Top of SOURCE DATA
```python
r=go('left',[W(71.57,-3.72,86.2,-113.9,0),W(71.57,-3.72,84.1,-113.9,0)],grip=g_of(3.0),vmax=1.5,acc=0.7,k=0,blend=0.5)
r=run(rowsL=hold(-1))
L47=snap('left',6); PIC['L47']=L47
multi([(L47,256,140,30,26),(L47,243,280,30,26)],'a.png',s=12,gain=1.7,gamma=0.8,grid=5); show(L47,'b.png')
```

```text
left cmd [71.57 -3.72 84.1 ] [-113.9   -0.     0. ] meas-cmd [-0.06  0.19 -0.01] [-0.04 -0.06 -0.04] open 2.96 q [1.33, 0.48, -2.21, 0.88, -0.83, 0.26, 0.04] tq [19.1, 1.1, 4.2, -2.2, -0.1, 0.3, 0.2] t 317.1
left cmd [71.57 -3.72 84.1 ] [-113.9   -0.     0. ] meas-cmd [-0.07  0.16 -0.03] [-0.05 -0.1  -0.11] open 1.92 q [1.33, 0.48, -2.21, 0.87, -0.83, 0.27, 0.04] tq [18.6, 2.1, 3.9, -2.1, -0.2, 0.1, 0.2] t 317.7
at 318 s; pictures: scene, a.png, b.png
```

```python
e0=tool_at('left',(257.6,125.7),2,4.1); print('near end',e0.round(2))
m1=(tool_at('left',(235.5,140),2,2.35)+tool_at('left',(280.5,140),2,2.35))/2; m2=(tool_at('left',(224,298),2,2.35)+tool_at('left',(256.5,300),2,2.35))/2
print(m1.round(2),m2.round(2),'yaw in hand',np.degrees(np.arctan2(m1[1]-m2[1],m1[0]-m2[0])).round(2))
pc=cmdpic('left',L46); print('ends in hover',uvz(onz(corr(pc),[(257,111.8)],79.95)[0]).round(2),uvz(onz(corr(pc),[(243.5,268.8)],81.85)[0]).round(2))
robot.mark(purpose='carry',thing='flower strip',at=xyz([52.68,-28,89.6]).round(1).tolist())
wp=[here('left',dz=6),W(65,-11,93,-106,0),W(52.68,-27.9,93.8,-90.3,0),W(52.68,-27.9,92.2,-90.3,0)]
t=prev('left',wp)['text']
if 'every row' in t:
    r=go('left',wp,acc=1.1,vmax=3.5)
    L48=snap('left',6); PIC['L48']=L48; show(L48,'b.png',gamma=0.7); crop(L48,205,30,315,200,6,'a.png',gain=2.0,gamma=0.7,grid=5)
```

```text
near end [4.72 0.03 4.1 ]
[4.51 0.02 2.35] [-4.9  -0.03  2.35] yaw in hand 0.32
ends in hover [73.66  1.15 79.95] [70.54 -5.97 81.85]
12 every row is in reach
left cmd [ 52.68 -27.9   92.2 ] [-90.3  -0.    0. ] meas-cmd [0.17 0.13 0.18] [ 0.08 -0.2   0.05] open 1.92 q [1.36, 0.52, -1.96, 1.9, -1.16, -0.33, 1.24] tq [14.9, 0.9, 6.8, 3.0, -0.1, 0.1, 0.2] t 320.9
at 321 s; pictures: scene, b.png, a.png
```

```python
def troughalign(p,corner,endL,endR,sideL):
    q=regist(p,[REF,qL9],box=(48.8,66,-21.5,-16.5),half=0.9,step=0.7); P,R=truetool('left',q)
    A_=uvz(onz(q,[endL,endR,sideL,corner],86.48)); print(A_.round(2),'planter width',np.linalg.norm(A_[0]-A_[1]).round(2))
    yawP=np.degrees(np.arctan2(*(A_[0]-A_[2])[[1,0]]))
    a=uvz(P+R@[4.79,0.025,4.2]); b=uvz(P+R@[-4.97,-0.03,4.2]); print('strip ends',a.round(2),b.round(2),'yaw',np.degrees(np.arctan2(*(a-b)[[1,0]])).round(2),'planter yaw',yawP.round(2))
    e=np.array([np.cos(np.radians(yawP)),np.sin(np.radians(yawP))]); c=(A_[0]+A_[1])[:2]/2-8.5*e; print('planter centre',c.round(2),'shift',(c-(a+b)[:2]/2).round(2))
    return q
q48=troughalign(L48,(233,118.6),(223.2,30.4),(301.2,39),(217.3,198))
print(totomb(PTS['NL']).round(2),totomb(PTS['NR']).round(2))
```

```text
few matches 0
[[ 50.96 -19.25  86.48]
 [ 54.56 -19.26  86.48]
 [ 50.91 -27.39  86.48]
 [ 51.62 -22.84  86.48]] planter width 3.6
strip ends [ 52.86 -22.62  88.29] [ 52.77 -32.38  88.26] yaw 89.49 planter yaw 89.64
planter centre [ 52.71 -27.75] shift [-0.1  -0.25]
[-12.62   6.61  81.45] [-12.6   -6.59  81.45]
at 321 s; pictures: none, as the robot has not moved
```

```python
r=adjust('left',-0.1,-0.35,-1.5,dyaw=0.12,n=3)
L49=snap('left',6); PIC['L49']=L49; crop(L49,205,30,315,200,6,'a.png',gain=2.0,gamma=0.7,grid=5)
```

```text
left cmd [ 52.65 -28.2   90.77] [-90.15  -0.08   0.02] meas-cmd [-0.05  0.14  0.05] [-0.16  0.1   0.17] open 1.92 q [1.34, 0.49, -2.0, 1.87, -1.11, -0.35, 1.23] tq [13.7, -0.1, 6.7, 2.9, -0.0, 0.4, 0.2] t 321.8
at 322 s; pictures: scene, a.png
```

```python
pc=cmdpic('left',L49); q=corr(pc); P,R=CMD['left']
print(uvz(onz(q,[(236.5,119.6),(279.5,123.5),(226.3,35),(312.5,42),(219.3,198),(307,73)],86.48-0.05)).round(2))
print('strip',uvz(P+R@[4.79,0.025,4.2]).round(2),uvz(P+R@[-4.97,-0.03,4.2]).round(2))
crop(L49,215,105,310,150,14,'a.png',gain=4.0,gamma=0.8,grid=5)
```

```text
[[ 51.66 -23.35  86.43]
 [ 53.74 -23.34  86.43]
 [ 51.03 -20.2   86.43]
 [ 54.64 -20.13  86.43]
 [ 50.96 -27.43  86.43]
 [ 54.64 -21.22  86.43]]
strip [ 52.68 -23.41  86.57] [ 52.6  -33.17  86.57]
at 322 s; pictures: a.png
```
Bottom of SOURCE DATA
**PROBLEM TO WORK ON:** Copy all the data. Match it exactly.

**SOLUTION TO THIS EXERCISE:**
```python
r=go('left',[W(71.57,-3.72,86.2,-113.9,0),W(71.57,-3.72,84.1,-113.9,0)],grip=g_of(3.0),vmax=1.5,acc=0.7,k=0,blend=0.5)
r=run(rowsL=hold(-1))
L47=snap('left',6); PIC['L47']=L47
multi([(L47,256,140,30,26),(L47,243,280,30,26)],'a.png',s=12,gain=1.7,gamma=0.8,grid=5); show(L47,'b.png')
```

```text
left cmd [71.57 -3.72 84.1 ] [-113.9   -0.     0. ] meas-cmd [-0.06  0.19 -0.01] [-0.04 -0.06 -0.04] open 2.96 q [1.33, 0.48, -2.21, 0.88, -0.83, 0.26, 0.04] tq [19.1, 1.1, 4.2, -2.2, -0.1, 0.3, 0.2] t 317.1
left cmd [71.57 -3.72 84.1 ] [-113.9   -0.     0. ] meas-cmd [-0.07  0.16 -0.03] [-0.05 -0.1  -0.11] open 1.92 q [1.33, 0.48, -2.21, 0.87, -0.83, 0.27, 0.04] tq [18.6, 2.1, 3.9, -2.1, -0.2, 0.1, 0.2] t 317.7
at 318 s; pictures: scene, a.png, b.png
```

```python
e0=tool_at('left',(257.6,125.7),2,4.1); print('near end',e0.round(2))
m1=(tool_at('left',(235.5,140),2,2.35)+tool_at('left',(280.5,140),2,2.35))/2; m2=(tool_at('left',(224,298),2,2.35)+tool_at('left',(256.5,300),2,2.35))/2
print(m1.round(2),m2.round(2),'yaw in hand',np.degrees(np.arctan2(m1[1]-m2[1],m1[0]-m2[0])).round(2))
pc=cmdpic('left',L46); print('ends in hover',uvz(onz(corr(pc),[(257,111.8)],79.95)[0]).round(2),uvz(onz(corr(pc),[(243.5,268.8)],81.85)[0]).round(2))
robot.mark(purpose='carry',thing='flower strip',at=xyz([52.68,-28,89.6]).round(1).tolist())
wp=[here('left',dz=6),W(65,-11,93,-106,0),W(52.68,-27.9,93.8,-90.3,0),W(52.68,-27.9,92.2,-90.3,0)]
t=prev('left',wp)['text']
if 'every row' in t:
    r=go('left',wp,acc=1.1,vmax=3.5)
    L48=snap('left',6); PIC['L48']=L48; show(L48,'b.png',gamma=0.7); crop(L48,205,30,315,200,6,'a.png',gain=2.0,gamma=0.7,grid=5)
```

```text
near end [4.72 0.03 4.1 ]
[4.51 0.02 2.35] [-4.9  -0.03  2.35] yaw in hand 0.32
ends in hover [73.66  1.15 79.95] [70.54 -5.97 81.85]
12 every row is in reach
left cmd [ 52.68 -27.9   92.2 ] [-90.3  -0.    0. ] meas-cmd [0.17 0.13 0.18] [ 0.08 -0.2   0.05] open 1.92 q [1.36, 0.52, -1.96, 1.9, -1.16, -0.33, 1.24] tq [14.9, 0.9, 6.8, 3.0, -0.1, 0.1, 0.2] t 320.9
at 321 s; pictures: scene, b.png, a.png
```

```python
def troughalign(p,corner,endL,endR,sideL):
    q=regist(p,[REF,qL9],box=(48.8,66,-21.5,-16.5),half=0.9,step=0.7); P,R=truetool('left',q)
    A_=uvz(onz(q,[endL,endR,sideL,corner],86.48)); print(A_.round(2),'planter width',np.linalg.norm(A_[0]-A_[1]).round(2))
    yawP=np.degrees(np.arctan2(*(A_[0]-A_[2])[[1,0]]))
    a=uvz(P+R@[4.79,0.025,4.2]); b=uvz(P+R@[-4.97,-0.03,4.2]); print('strip ends',a.round(2),b.round(2),'yaw',np.degrees(np.arctan2(*(a-b)[[1,0]])).round(2),'planter yaw',yawP.round(2))
    e=np.array([np.cos(np.radians(yawP)),np.sin(np.radians(yawP))]); c=(A_[0]+A_[1])[:2]/2-8.5*e; print('planter centre',c.round(2),'shift',(c-(a+b)[:2]/2).round(2))
    return q
q48=troughalign(L48,(233,118.6),(223.2,30.4),(301.2,39),(217.3,198))
print(totomb(PTS['NL']).round(2),totomb(PTS['NR']).round(2))
```

```text
few matches 0
[[ 50.96 -19.25  86.48]
 [ 54.56 -19.26  86.48]
 [ 50.91 -27.39  86.48]
 [ 51.62 -22.84  86.48]] planter width 3.6
strip ends [ 52.86 -22.62  88.29] [ 52.77 -32.38  88.26] yaw 89.49 planter yaw 89.64
planter centre [ 52.71 -27.75] shift [-0.1  -0.25]
[-12.62   6.61  81.45] [-12.6   -6.59  81.45]
at 321 s; pictures: none, as the robot has not moved
```

```python
r=adjust('left',-0.1,-0.35,-1.5,dyaw=0.12,n=3)
L49=snap('left',6); PIC['L49']=L49; crop(L49,205,30,315,200,6,'a.png',gain=2.0,gamma=0.7,grid=5)
```

```text
left cmd [ 52.65 -28.2   90.77] [-90.15  -0.08   0.02] meas-cmd [-0.05  0.14  0.05] [-0.16  0.1   0.17] open 1.92 q [1.34, 0.49, -2.0, 1.87, -1.11, -0.35, 1.23] tq [13.7, -0.1, 6.7, 2.9, -0.0, 0.4, 0.2] t 321.8
at 322 s; pictures: scene, a.png
```

```python
pc=cmdpic('left',L49); q=corr(pc); P,R=CMD['left']
print(uvz(onz(q,[(236.5,119.6),(279.5,123.5),(226.3,35),(312.5,42),(219.3,198),(307,73)],86.48-0.05)).round(2))
print('strip',uvz(P+R@[4.79,0.025,4.2]).round(2),uvz(P+R@[-4.97,-0.03,4.2]).round(2))
crop(L49,215,105,310,150,14,'a.png',gain=4.0,gamma=0.8,grid=5)
```

```text
[[ 51.66 -23.35  86.43]
 [ 53.74 -23.34  86.43]
 [ 51.03 -20.2   86.43]
 [ 54.64 -20.13  86.43]
 [ 50.96 -27.43  86.43]
 [ 54.64 -21.22  86.43]]
strip [ 52.68 -23.41  86.57] [ 52.6  -33.17  86.57]
at 322 s; pictures: a.png
```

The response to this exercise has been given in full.